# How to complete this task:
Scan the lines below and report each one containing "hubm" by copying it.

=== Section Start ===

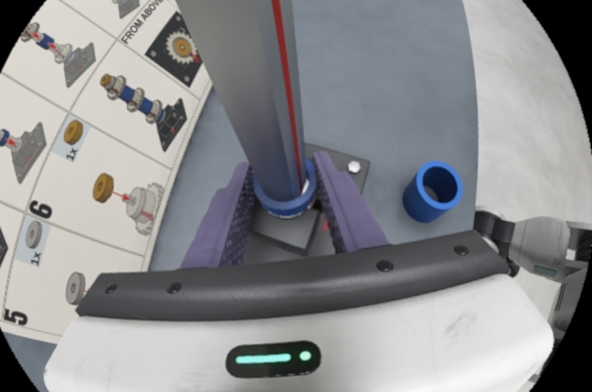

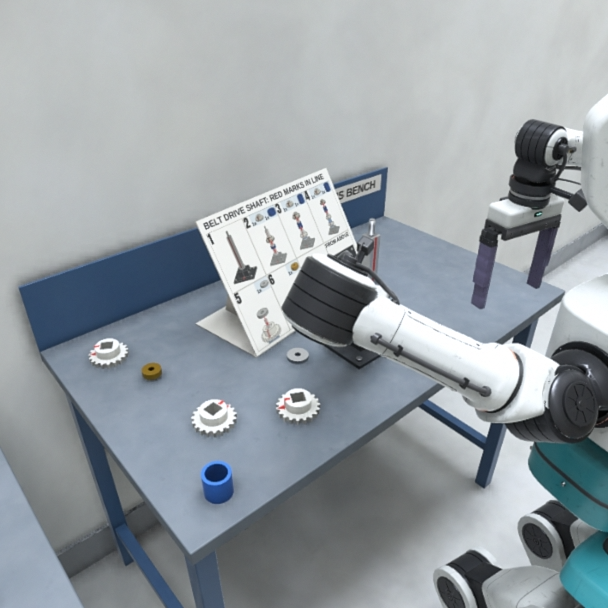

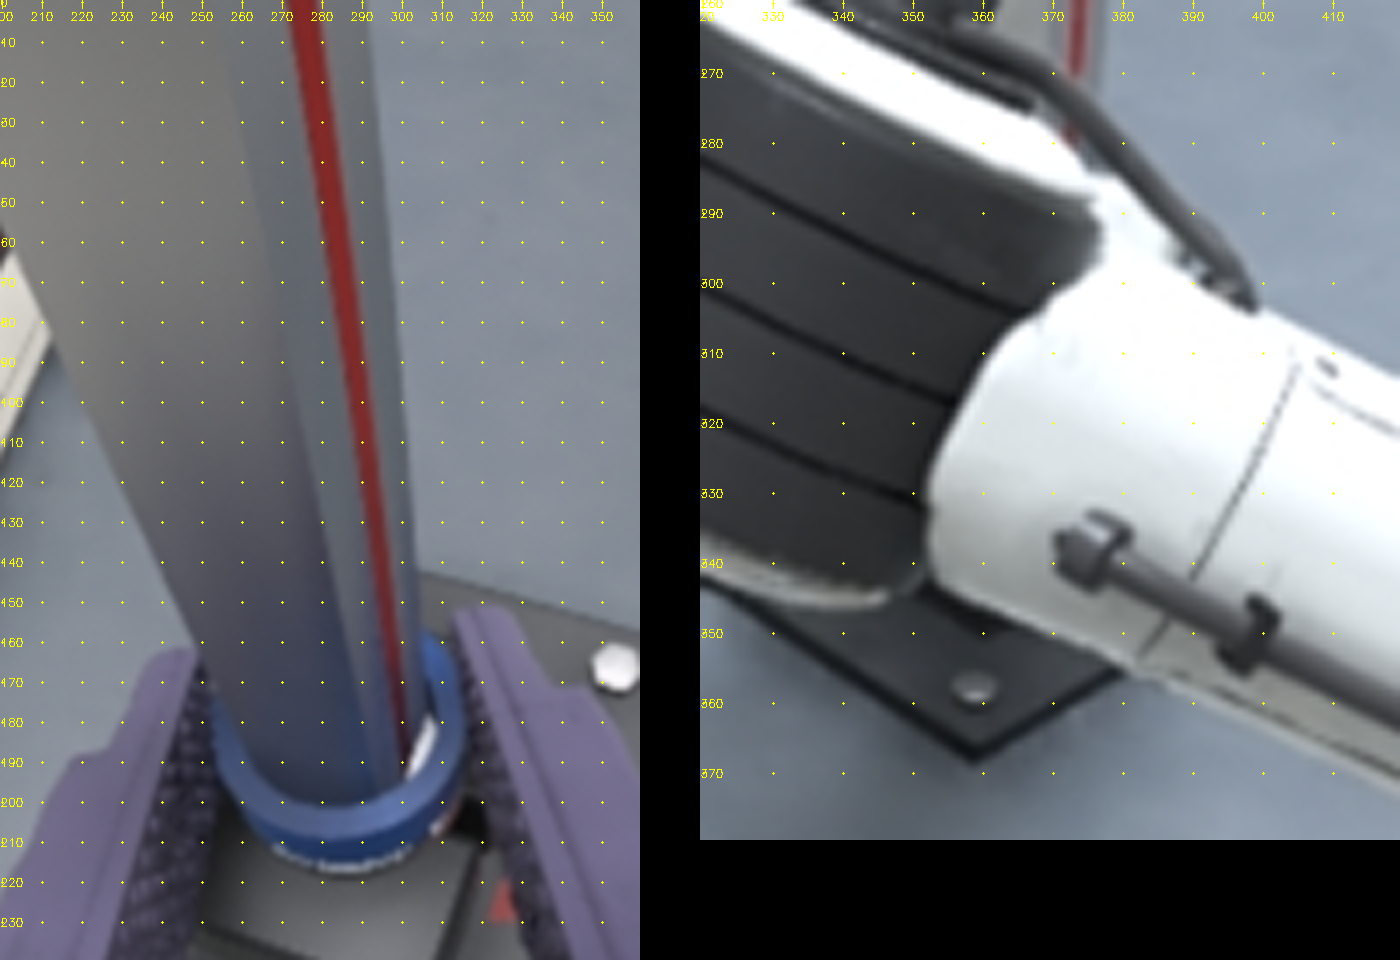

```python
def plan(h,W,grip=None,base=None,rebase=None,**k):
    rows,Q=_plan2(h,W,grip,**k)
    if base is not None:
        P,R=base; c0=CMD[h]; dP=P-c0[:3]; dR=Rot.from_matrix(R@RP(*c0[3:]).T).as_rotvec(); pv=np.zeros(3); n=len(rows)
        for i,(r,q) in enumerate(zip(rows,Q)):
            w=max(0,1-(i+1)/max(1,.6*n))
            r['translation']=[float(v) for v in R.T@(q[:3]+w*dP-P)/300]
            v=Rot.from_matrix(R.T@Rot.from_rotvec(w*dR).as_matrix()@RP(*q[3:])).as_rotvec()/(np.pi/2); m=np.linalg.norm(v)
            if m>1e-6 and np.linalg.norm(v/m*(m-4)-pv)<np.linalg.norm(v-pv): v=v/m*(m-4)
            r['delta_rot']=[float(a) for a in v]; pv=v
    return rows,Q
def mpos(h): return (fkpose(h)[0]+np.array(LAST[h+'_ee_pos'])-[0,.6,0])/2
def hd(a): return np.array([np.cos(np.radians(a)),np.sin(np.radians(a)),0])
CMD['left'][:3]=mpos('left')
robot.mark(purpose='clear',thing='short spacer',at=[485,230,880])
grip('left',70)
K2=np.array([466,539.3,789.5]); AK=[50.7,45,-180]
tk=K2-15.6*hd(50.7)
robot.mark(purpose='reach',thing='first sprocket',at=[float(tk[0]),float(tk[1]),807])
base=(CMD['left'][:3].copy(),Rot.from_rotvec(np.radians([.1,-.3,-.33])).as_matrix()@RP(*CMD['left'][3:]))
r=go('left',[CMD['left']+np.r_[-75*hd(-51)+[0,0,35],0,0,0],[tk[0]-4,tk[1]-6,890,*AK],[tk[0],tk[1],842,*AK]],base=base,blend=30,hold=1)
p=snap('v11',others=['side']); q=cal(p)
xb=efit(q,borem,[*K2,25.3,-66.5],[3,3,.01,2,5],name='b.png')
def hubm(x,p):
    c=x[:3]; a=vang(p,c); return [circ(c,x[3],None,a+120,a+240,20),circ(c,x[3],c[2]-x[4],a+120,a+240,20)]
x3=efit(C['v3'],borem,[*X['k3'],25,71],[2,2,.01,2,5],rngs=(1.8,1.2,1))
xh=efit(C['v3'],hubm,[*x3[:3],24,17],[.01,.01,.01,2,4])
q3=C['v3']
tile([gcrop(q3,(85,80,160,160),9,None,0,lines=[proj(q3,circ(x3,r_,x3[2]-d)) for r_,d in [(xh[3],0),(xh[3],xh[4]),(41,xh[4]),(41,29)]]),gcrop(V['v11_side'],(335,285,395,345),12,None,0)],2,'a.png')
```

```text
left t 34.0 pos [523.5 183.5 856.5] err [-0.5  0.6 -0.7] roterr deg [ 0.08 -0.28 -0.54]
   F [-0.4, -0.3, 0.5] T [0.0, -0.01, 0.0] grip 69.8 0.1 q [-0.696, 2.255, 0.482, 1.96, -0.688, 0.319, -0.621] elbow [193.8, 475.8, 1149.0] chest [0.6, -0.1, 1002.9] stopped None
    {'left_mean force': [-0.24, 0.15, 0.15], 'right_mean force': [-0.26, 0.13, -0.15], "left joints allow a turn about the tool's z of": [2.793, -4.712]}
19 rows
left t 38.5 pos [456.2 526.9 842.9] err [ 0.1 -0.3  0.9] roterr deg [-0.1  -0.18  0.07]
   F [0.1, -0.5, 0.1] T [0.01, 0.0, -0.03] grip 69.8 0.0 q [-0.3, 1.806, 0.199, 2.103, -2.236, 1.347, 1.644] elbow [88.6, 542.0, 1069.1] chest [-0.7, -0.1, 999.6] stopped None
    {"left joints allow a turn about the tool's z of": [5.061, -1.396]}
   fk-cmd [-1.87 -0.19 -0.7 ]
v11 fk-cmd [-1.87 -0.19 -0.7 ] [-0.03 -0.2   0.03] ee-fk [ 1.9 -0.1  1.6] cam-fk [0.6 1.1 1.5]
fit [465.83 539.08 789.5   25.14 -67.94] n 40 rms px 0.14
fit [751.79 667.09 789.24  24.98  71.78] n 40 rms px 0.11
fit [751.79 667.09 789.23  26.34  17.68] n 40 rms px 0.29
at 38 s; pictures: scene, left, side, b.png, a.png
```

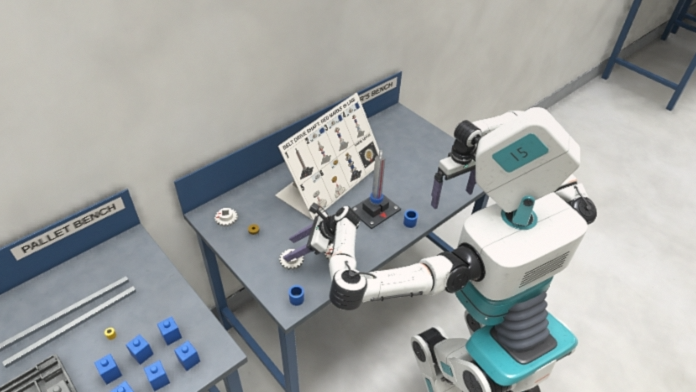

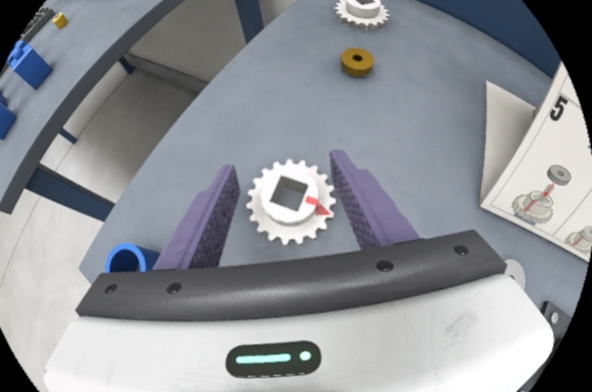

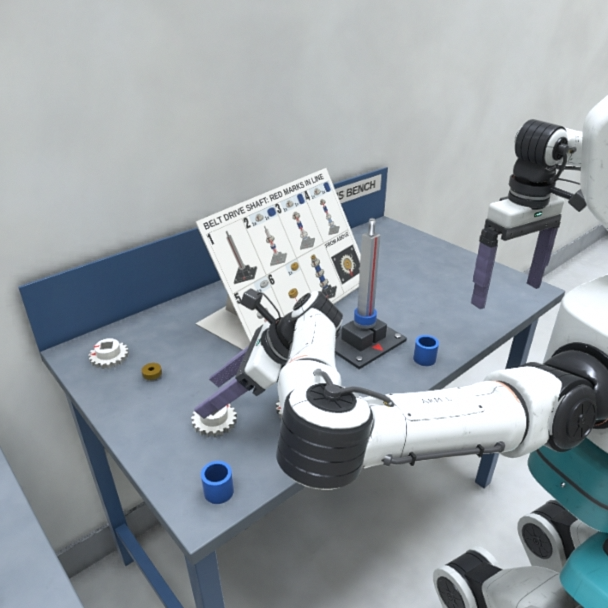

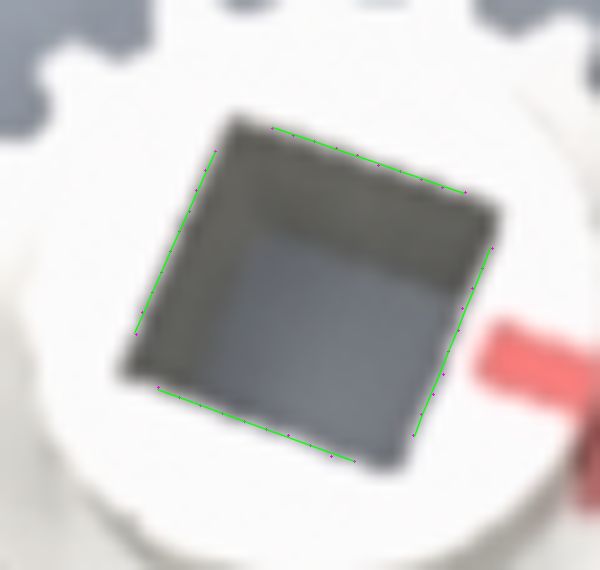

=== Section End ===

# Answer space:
def hubm(x,p):
xh=efit(C['v3'],hubm,[*x3[:3],24,17],[.01,.01,.01,2,4])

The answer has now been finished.